A questão da xenofobia no Brasil

Enviada em 08/07/2018

Na Antiguidade, o termo bárbaro era utilizado para designar estrangeiros, com conotação de “incivilizado”, pelos gregos e romanos. É perceptível que o preconceito e aversão à outras culturas tem raízes históricas e se intensifica em nosso mundo globalizado.

A Globalização, que consiste num processo de integração entre as nações, devia abrir as fronteiras para maior aproximação entre as culturas. O presidente dos EUA, Donald Trump, divulgou recentemente o decreto que barra o ingresso de imigrantes de países muçulmanos e também a construção do muro EUA-México. Similarmente, a candidata à presidência da França, Marine Le Pen, prometia suspender a imigração no país. Estas ações mostram a intolerância à culturas não europeias e o etnocentrismo perante às demais nações.

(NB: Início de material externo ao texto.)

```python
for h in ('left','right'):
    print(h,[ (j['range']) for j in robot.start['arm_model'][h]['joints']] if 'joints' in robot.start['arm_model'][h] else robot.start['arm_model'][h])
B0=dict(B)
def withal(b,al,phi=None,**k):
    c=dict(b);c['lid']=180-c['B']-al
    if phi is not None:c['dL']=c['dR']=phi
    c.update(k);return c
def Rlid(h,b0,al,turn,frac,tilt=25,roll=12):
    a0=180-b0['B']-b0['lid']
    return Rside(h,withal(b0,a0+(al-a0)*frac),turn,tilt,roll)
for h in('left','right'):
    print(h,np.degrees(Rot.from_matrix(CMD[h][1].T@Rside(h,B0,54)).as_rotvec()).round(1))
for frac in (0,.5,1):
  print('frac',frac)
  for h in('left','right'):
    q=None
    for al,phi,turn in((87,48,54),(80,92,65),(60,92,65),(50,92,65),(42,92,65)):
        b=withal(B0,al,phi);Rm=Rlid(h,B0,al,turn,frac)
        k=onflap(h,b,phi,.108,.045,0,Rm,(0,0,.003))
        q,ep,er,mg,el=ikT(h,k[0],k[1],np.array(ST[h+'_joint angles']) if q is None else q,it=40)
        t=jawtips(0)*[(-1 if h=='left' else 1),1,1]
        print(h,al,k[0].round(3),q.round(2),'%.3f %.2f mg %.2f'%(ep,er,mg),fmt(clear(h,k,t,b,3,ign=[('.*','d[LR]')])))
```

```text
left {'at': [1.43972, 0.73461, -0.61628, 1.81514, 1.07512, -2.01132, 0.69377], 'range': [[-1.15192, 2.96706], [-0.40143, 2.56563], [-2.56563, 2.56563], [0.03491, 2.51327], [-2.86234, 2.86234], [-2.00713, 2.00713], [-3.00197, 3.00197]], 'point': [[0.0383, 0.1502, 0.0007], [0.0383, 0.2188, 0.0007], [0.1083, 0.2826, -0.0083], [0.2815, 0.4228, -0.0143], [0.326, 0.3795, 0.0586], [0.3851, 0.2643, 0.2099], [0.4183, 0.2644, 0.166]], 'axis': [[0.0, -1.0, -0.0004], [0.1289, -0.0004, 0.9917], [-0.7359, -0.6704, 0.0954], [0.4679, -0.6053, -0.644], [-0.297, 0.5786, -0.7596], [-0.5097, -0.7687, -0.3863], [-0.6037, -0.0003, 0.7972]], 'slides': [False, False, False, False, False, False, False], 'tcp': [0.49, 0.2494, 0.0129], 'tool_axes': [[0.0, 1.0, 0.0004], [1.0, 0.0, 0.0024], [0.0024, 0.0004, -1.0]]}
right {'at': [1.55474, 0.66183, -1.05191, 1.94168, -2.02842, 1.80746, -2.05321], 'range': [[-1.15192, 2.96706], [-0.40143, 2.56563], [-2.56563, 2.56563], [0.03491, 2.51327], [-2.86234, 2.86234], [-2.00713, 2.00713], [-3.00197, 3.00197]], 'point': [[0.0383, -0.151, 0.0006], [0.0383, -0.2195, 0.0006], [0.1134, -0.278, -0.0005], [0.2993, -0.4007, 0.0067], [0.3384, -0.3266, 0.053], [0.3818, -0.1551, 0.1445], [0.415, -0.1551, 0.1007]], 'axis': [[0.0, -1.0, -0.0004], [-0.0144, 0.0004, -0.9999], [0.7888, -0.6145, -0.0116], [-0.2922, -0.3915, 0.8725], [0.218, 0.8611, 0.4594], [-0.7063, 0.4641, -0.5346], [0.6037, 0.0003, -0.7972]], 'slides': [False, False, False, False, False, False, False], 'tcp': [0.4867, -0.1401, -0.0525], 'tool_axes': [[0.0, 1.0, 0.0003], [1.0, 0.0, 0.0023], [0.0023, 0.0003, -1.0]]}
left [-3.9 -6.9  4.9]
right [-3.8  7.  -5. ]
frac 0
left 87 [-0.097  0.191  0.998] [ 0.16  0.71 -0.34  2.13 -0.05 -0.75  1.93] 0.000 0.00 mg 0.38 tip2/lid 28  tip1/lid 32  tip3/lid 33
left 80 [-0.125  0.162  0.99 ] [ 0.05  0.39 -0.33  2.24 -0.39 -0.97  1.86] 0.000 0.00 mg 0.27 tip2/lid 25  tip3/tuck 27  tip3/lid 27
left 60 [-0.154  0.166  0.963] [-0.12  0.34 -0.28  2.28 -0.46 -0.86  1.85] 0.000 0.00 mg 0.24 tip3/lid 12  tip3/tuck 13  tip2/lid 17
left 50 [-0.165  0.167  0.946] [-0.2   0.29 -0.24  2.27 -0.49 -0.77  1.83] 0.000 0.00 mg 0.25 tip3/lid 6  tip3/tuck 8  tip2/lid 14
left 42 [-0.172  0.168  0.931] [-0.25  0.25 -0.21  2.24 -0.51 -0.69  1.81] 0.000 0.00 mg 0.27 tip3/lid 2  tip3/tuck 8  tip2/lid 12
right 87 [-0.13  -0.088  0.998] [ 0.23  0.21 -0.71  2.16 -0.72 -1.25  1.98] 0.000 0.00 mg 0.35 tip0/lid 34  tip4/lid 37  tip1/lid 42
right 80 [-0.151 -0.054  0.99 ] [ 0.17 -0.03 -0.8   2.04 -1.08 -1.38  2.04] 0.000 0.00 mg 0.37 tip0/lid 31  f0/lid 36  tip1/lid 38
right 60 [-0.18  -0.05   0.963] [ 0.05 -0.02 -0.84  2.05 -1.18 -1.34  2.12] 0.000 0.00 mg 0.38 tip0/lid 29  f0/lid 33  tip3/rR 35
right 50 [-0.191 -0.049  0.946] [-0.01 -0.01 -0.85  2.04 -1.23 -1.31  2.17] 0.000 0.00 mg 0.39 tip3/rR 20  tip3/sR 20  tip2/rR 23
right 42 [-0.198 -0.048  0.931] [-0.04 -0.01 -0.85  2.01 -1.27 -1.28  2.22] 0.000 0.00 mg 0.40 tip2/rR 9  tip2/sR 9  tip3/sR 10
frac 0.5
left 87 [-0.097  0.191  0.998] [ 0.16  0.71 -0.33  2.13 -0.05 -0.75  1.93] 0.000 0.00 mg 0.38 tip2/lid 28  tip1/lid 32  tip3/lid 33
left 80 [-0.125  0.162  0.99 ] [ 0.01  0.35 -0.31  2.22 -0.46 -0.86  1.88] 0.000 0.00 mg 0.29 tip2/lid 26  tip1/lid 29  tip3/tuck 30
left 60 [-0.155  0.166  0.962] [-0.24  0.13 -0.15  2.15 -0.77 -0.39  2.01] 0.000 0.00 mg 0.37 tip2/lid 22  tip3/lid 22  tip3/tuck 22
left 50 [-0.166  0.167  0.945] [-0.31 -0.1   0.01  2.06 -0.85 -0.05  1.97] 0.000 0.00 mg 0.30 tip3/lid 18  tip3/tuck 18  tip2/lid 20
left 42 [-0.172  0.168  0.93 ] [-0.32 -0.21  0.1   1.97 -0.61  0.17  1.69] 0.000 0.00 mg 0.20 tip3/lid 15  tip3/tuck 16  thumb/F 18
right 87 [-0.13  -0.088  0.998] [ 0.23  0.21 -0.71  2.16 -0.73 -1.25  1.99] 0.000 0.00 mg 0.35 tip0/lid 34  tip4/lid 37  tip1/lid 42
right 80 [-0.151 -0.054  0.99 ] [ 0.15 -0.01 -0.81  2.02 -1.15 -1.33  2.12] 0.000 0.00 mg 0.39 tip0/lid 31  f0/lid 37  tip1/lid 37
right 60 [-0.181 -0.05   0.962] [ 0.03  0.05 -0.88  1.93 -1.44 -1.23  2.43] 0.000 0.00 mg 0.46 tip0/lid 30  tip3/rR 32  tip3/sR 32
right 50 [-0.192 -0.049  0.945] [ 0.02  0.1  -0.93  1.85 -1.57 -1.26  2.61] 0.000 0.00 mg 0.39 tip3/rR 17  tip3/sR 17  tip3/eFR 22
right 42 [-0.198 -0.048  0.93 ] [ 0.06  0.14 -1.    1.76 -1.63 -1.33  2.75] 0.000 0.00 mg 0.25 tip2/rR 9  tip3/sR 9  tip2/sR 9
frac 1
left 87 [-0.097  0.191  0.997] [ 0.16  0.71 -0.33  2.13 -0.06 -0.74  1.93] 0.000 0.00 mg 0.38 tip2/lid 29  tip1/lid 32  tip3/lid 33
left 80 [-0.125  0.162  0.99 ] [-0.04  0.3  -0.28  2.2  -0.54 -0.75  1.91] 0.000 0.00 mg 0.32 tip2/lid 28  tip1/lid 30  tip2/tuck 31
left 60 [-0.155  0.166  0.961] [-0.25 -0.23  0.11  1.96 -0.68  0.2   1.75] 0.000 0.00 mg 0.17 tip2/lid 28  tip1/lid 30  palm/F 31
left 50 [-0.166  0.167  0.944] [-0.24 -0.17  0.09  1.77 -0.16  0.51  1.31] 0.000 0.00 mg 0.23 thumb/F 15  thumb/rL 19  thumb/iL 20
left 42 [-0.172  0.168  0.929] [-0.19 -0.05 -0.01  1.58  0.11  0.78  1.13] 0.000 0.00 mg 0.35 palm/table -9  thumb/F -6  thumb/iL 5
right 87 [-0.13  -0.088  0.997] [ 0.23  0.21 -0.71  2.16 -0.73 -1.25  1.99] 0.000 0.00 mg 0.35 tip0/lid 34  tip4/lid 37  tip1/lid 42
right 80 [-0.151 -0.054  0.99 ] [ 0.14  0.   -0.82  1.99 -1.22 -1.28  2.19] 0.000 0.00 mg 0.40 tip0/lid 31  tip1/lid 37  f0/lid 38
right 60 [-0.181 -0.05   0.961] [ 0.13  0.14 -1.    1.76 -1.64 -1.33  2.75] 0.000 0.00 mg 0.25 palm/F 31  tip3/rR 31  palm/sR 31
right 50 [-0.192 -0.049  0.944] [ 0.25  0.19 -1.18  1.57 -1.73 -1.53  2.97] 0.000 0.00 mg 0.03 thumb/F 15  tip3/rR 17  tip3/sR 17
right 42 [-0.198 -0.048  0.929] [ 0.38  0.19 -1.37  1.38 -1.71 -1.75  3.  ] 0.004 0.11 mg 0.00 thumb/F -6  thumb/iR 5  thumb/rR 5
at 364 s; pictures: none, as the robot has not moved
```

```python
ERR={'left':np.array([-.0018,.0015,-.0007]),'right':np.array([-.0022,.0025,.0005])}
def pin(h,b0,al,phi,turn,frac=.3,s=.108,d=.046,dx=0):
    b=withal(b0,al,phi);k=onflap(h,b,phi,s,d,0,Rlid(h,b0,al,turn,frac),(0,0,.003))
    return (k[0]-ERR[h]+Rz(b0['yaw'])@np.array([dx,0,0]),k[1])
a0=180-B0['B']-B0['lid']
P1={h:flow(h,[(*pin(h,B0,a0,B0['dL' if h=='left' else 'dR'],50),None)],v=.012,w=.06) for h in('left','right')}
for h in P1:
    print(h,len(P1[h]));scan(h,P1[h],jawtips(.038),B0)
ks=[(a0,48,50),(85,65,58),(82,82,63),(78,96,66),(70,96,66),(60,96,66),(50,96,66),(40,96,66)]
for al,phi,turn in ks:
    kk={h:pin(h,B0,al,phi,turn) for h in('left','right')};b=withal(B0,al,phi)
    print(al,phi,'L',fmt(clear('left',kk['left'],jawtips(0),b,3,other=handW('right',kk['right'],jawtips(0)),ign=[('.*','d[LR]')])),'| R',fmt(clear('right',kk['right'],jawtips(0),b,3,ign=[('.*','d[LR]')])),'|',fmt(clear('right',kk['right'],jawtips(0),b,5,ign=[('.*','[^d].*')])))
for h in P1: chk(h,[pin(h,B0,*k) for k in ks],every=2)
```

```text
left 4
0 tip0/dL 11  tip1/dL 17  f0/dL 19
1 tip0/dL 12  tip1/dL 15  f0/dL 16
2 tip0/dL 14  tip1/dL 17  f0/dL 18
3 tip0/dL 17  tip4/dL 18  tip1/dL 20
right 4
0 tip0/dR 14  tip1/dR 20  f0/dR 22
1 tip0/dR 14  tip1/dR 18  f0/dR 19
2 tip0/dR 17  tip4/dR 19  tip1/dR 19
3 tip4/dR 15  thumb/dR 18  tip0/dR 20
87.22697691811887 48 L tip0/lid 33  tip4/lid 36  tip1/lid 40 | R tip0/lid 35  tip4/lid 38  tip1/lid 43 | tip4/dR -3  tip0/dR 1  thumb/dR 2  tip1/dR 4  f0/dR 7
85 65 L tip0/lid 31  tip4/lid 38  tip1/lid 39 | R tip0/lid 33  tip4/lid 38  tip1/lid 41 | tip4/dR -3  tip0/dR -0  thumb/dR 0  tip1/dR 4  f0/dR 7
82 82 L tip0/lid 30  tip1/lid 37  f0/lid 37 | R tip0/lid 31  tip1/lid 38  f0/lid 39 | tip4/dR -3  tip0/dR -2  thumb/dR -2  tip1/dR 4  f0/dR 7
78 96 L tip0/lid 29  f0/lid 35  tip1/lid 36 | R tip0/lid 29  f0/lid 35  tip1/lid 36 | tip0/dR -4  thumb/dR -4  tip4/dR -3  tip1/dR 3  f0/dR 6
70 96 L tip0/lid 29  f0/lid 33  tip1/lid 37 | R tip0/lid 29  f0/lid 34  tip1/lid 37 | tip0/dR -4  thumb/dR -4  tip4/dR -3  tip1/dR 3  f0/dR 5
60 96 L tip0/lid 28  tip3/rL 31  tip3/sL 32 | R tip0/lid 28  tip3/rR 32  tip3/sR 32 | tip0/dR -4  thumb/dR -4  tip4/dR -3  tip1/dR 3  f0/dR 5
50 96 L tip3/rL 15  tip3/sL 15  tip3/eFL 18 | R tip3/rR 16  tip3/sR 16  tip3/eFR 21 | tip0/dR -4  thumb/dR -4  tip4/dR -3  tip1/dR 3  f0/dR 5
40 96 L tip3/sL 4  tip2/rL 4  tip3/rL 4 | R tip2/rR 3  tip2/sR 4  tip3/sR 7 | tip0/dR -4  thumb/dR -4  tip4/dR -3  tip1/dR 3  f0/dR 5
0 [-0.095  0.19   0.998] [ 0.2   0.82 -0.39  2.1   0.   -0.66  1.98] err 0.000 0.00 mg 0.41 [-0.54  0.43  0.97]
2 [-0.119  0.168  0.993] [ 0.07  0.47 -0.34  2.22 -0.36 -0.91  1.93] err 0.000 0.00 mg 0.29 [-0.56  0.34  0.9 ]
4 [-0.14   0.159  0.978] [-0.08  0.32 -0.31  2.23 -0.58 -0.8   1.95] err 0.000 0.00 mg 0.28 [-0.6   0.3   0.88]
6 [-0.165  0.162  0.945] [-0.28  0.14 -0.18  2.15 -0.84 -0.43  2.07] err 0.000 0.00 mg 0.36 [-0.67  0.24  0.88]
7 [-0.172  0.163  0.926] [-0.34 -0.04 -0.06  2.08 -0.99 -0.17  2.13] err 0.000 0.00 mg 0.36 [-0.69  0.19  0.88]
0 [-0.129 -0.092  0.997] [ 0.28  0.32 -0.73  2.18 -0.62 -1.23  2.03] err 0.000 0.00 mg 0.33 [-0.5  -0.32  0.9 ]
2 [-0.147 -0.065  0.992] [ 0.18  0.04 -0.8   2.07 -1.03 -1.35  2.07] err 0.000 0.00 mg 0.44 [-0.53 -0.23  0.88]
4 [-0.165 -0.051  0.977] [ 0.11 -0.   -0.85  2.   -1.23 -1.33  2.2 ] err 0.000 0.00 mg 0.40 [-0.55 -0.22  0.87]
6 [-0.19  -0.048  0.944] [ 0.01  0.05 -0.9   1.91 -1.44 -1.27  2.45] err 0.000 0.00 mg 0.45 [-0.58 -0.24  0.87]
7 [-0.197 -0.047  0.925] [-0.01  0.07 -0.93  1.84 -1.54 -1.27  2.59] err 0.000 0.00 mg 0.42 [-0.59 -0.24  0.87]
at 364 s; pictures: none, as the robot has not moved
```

Convém destacar, também, que no Brasil esse pensamento xenófobo é bem atual. A formação da sociedade brasileira foi marcada por grandes deslocamentos populacionais, como o tráfico de africanos, imigração européia (italiana, alemã, holandesa e etc) e asiática (japonesa e coreana). Apesar de ser um país multiculturalista, há muito preconceito com culturas consideradas “inferiores”, ou seja, não-europeias, podendo ser visualizada pelo aumento de mais de 600% das denuncias de xenofobia contabilizadas pelo Disque 100, sendo que mais de 25% eram contra haitianos e mais de 15% contra muçulmanos.

Portanto, medidas são necessárias para resolver esse impasse. O Poder Legislativo deve agir criando leis mais severas, intensificando a fiscalização e punindo os agressores. O Estado pode investir em ONG´s que auxiliam os imigrantes e mobilizar campanhas e palestras públicas em escolas, comunidades e mídia, objetivando a exposição da problemática e o debate acerca do tema. Assim, será possível garantir um país mais justo e verdadeiramente globalizado à todos.